We show that fundamental factor characteristics provide superior information about portfolio returns compared to factor betas. Portfolios with high exposure to factor betas but little exposure to factor characteristics earn average returns that are not statistically or economically different from zero. We demonstrate that this result holds for the six most commonly used factors, and as discussed by Brightman et al. (2021), across an even wider array of factors and across international markets.  

We also show that factor betas provide information useful in managing risk. By buying or overweighting characteristics-based factor exposures and selling or underweighting beta-based factor exposures, investors may reap the rewards of factor investing while bearing less risk. Choosing factor-investing strategies to maximize factor betas may provide factor risks without the desired returns. Characteristics-based factor analytics provide better information about factor-based investment strategies’ prospects for delivering factor returns.

“Investors can use characteristics-based factors more aggressively in conjunction with beta-based factors to keep portfolio risks at manageable levels.”

Endnotes

  1. Brightman et al. (2021), on which this article is based, also study a second set of factors containing nine slightly less popular factors: short-term reversals, long-term reversals, idiosyncratic volatility, Amihud’s illiquidity, low beta, earnings-to-price ratio, cash flow-to-price ratio, accruals, and net share issues. In addition to the US market, both factor sets were studied in three international markets—Europe, Asia excluding Japan, and Japan—over the period January 1988–September 2020. The results of the analysis for both factor sets across the three international markets supports the authors’ findings in the US market, as reported in this article.
  2. Please refer to Brightman et al. (2021) for details on the factor construction methodology used in this analysis.
  3. Brightman et al. (2021) estimate cross-sectional Fama–MacBeth regressions for the July 1968–September 2020 period using two sets of predictors for the US stock market: characteristics and betas. They find that stock characteristics are predictive of subsequent returns, but that estimated betas do not have predictive power. They also find that historical betas (with the exception of investment and momentum betas) are approximately as predictive of future betas as current stock characteristics. For full details of the cross-sectional analysis we refer you to Brightman et al.

References

Arnott, Robert, Campbell Harvey, Vitali Kalesnik, and Juhani Linnainmaa. 2019. “Alice’s Adventures in Factorland: Three Blunders that Plague Factor Investing.” Journal of Portfolio Management, vol. 45, no. 4:18–36.

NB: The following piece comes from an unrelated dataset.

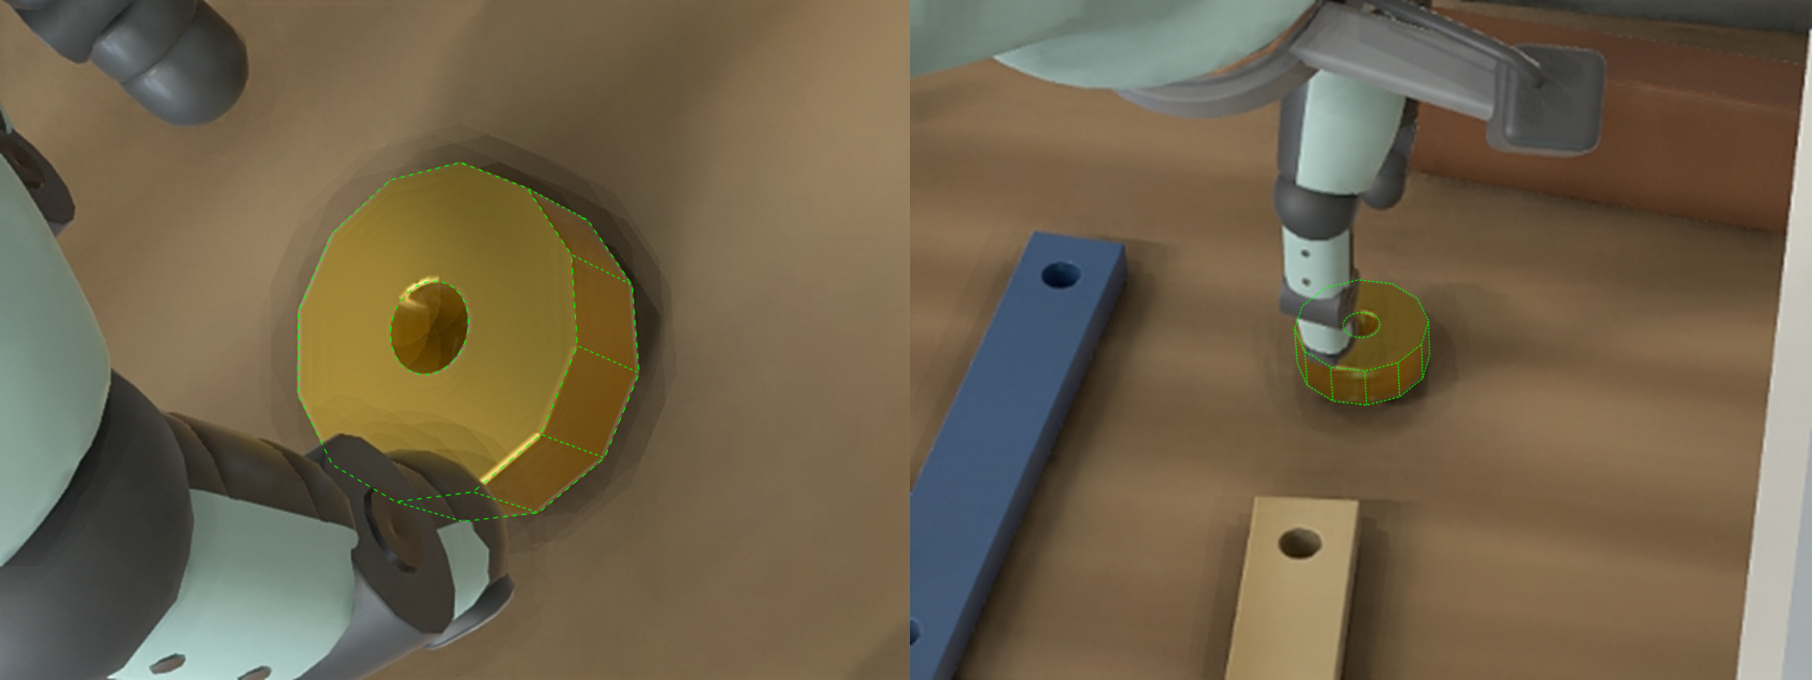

Brightman, Chris, Forrest Henslee, Vitali Kalesnik, Feifei Li, and Juhani Linnainmaa. 2021. “Why Are High Factor Exposures to Factor Betas Unlikely to Deliver Anticipated Returns?” Available on SSRN.  

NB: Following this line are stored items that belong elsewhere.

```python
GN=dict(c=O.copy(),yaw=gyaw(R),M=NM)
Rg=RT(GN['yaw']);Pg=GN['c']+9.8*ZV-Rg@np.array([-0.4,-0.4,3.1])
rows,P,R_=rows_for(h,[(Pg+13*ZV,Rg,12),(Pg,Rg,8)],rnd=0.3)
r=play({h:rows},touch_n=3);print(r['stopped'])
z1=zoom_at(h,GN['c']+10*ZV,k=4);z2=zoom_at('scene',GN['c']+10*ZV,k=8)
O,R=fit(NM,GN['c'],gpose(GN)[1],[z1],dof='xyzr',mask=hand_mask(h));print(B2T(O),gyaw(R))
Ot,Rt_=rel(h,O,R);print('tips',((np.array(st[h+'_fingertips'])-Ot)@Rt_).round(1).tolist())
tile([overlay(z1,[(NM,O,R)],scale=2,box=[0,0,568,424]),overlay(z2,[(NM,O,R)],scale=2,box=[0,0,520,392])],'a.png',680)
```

Carhart, Mark. 1997. “On Persistence in Mutual Fund Performance.” Journal of Finance, vol. 52, no. 1:57–82.

Fama, Eugene, and Kenneth French. 2015. “A Five-Factor Asset Pricing Model.” Journal of Financial Economics, vol. 116, no. 1:1–22.

Huberman, Gur, and Shmuel Kandel. 1987. “Mean-Variance Spanning.” Journal of Finance, vol. 42, no. 4 (September):873–888.

Markowitz, Harry. 1952. “Portfolio Selection.” Journal of Finance, vol. 7, no. 1:77–91.